Browser Roundup #2: Chrome phones home, IE9 almost at beta, Firefox gets touchy

This Browser roundup feature is designed to bring you the latest news about a variety of browsers and provides an overview of the last month of new browser technologies. This month, we look at Google Chrome 6, Internet Explorer 9 and Firefox 4.0.

Google Chrome:

Last week, Google Chrome 6 hit beta stage, and Google announced its new six week release cycle, "release early, release often." Google is obsessed with speed, and has announced that it will be targeting to release a new, stable version every six weeks. The search giant warns that while the version numbers may bump quickly, it doesn’t necessarily mean much.

Chrome 6 is now available as a beta, and sports a range of new features including a revamped auto-fill feature that allows sync across browsers (as well as being able to auto-fill credit card information, which doesn’t sync), a simplified design, and a new version of Google’s V8 Javascript engine. Ars Technica says that Chrome 6’s Javascript performance is better than that of Opera, Firefox 4.0 beta and Safari 5.

Ars also pointed out that Chrome now uses “weird, nonstandard controls” for some menu items like cut & copy, as well as menus that seem to go the opposite direction from what you’d expect.

Chrome 6 also comes with a slick new feature called “Web apps” which are similar to “application tabs” that are offered in the new version of Firefox, but are able to notify you of events. These are disabled by default, but are easily turned back on by following these instructions.

The applications don't seem to behave as they should just yet, as you can see from the above screenshot, they are missing some icons, but look to be a promising feature. The "Chrome Web Store" is also available where you will be able to find other web applications to install, but for the moment redirects to a coming soon page.

Chrome to Phone:

In addition to the latest Chrome beta, Google has also released a new extension that works with all Android 2.2 devices, allowing allows links, phone numbers, text, addresses and more to be sent to the Android phone from the browser.

Cnet says that the application is "impressively respectful" of default settings and is willing to open information that is sent to it in the default browser. The application is also content aware, and will recognise when driving directions, for example, are sent to the phone, allowing functionality that will open Google Maps.
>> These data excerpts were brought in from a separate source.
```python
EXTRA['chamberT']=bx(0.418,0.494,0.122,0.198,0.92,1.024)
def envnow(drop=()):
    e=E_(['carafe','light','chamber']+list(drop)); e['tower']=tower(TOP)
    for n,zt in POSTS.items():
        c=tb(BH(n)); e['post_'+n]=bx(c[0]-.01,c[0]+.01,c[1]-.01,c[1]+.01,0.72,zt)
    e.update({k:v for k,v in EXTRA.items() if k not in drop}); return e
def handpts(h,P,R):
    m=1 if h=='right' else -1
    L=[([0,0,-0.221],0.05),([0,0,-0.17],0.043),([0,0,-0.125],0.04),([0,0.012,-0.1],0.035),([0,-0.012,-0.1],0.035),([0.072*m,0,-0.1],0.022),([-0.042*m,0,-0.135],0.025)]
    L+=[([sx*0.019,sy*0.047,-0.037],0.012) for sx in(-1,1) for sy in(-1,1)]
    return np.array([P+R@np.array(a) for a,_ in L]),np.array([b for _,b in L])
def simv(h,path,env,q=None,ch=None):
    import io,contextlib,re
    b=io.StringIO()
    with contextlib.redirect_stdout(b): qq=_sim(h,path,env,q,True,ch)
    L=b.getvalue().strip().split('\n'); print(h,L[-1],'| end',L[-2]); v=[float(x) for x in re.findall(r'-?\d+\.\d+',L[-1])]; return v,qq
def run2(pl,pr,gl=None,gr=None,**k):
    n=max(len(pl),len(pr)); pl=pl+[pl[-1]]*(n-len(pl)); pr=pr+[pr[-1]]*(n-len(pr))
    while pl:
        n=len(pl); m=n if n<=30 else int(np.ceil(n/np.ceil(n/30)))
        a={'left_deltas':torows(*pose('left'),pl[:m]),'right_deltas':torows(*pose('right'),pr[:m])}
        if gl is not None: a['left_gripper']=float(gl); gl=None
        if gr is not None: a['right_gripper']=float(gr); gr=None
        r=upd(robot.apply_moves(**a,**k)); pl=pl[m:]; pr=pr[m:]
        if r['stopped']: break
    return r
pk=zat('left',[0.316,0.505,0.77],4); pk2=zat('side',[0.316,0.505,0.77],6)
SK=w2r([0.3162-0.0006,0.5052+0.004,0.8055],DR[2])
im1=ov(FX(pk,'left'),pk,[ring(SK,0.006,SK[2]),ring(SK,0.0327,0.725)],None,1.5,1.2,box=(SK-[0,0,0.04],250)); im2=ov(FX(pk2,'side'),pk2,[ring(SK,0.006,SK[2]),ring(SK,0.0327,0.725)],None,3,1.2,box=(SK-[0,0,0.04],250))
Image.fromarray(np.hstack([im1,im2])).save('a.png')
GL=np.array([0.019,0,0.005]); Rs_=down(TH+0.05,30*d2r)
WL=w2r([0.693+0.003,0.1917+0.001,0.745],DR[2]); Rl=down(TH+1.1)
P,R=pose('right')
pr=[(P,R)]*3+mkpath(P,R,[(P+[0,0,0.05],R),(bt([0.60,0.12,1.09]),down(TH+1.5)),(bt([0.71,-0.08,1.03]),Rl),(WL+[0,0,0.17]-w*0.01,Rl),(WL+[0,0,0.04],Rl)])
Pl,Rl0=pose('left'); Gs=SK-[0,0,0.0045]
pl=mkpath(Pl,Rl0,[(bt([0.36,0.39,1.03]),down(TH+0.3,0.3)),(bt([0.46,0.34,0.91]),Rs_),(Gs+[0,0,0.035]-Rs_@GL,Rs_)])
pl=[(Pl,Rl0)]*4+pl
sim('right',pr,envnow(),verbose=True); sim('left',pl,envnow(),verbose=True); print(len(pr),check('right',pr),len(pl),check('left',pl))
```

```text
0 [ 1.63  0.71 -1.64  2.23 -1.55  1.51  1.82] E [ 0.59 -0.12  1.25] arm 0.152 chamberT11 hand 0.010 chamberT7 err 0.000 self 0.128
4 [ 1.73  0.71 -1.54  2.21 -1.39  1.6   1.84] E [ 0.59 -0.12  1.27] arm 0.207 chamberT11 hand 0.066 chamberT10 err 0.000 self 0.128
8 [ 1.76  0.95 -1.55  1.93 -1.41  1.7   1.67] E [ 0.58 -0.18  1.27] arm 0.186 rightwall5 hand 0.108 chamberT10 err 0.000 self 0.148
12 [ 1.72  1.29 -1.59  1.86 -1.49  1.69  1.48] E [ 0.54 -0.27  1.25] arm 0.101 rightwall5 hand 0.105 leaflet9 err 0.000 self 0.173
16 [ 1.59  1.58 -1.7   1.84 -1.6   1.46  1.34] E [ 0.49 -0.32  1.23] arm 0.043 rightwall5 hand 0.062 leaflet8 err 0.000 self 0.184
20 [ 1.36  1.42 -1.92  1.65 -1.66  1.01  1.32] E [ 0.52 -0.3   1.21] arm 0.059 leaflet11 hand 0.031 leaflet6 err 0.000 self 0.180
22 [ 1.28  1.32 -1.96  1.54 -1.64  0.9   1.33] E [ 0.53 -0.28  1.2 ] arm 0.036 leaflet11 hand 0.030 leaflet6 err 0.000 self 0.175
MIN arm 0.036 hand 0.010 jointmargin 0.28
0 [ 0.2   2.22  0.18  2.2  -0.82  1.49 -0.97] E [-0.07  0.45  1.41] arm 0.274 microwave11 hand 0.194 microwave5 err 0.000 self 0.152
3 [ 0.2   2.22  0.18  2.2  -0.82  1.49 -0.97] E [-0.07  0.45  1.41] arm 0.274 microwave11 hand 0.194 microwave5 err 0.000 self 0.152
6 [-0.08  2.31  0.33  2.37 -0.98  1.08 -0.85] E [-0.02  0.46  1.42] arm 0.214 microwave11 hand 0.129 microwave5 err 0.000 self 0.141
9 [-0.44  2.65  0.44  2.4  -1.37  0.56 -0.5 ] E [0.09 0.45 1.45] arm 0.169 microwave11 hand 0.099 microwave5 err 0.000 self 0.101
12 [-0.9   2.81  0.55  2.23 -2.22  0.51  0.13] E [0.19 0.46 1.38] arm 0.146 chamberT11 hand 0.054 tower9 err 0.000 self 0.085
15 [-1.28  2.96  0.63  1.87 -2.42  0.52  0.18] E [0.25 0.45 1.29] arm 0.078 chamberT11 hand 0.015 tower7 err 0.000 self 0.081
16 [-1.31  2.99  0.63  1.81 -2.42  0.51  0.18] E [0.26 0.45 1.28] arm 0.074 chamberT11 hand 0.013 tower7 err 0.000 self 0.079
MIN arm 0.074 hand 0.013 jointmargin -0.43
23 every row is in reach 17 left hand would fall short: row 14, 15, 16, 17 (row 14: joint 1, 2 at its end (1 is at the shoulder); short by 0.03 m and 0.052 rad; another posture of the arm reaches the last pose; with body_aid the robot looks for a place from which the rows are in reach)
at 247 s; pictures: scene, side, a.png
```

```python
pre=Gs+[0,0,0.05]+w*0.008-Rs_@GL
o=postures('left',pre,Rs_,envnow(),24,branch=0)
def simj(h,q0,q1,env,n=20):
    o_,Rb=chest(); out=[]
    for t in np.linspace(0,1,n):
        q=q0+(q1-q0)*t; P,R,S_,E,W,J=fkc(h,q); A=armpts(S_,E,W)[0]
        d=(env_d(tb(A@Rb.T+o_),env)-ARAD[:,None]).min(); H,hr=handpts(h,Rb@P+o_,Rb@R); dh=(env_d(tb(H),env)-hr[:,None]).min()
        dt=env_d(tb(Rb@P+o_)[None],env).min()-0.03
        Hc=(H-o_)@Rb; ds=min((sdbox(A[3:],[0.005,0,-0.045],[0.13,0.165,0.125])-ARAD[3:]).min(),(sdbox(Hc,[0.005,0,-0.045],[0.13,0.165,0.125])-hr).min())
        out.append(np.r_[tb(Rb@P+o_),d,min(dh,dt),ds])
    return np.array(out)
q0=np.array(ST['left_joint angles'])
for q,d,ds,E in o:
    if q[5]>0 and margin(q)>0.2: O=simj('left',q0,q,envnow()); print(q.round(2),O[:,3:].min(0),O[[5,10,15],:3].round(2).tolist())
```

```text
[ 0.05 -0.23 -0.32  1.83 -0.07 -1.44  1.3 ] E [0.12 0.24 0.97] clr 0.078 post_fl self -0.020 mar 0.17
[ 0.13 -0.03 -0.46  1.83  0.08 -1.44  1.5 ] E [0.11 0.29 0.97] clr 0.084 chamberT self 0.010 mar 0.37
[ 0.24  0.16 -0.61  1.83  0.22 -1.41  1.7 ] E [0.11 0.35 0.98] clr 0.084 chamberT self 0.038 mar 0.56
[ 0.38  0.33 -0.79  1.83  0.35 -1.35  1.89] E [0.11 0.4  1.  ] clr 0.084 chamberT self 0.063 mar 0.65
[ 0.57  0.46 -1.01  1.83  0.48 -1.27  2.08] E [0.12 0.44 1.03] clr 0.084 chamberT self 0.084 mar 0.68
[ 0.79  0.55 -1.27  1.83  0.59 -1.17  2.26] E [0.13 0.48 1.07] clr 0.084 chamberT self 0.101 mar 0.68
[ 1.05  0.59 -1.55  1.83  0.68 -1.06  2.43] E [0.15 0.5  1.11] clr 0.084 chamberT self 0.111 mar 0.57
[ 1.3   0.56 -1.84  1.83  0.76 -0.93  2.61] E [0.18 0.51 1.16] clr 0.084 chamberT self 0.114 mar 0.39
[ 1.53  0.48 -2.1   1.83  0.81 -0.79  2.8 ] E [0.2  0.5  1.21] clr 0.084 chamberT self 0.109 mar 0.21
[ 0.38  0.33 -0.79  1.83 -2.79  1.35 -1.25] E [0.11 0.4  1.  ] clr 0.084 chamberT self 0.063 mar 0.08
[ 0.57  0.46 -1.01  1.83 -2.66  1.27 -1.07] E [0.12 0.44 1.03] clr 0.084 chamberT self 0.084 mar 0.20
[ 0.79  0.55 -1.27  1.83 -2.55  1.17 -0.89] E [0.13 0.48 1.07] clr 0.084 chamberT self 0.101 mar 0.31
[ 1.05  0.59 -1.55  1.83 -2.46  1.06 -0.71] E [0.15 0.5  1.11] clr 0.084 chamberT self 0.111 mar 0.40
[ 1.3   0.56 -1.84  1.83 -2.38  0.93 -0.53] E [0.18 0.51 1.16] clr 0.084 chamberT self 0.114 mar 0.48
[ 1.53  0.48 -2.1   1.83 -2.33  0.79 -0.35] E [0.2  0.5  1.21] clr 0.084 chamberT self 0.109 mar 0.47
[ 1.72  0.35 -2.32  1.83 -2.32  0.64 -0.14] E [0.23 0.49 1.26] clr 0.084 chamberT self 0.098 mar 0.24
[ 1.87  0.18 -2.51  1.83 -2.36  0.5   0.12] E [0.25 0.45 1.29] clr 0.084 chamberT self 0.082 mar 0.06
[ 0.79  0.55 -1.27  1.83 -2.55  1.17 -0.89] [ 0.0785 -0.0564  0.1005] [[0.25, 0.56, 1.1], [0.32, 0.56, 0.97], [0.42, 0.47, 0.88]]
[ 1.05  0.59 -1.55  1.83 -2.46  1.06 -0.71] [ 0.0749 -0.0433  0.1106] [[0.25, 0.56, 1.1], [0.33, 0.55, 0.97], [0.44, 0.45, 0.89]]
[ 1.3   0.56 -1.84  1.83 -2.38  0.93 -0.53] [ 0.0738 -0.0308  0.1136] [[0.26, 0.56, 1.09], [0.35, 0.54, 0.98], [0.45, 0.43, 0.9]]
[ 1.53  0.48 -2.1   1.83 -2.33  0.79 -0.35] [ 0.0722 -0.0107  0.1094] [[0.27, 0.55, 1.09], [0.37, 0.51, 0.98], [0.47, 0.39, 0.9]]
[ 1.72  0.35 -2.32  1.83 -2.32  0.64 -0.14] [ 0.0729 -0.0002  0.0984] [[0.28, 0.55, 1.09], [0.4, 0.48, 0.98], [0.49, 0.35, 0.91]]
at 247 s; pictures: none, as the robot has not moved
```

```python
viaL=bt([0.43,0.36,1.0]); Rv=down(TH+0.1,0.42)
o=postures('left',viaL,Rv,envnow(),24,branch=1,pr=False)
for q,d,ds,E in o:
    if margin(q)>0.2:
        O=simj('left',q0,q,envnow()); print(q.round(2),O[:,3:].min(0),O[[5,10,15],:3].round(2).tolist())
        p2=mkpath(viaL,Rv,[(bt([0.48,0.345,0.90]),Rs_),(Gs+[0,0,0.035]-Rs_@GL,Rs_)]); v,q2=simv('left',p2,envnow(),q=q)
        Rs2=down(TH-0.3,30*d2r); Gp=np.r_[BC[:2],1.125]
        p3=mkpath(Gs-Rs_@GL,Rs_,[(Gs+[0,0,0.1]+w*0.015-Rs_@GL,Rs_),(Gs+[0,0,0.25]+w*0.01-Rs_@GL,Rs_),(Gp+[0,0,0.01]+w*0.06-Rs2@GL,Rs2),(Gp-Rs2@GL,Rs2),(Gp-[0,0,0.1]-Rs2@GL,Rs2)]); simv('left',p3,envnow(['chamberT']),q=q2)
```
It's worth noting that Firefox also has a addon that allows you to use this syncing feature, so no need to change browsers just yet.

Mozilla Firefox:

Firefox hit Beta 3 last week, offering a more fixes on top of the last beta, as well as a small amount of new features, but still doesn’t feature the revamped JaegerMonkey Javascript engine, which is trumpted to bring huge performance increases to the browser. ConceivablyTech says that JaegerMonkey might be a part of Firefox Beta 5, but no confirmation has been made by Mozilla itself.

New features in the beta include “App tab” functionality, tabs on top by default, multi-touch support, UI updates and more.

Neowin covered Firefox 4's new multi-touch interface support last week and was impressed that it was the first browser to offer the technology. The feature isn’t supported in any other browser just yet.

Internet Explorer 9:

Microsoft announced last week that IE9 will be available as a public beta on September 15, after it is unveiled at a press event called “Beauty of the Web.

Not too much is known just yet, but don’t forget that Internet Explorer 9 Platform Preview 4 is now available to try out, but is also the final platform preview that will be released.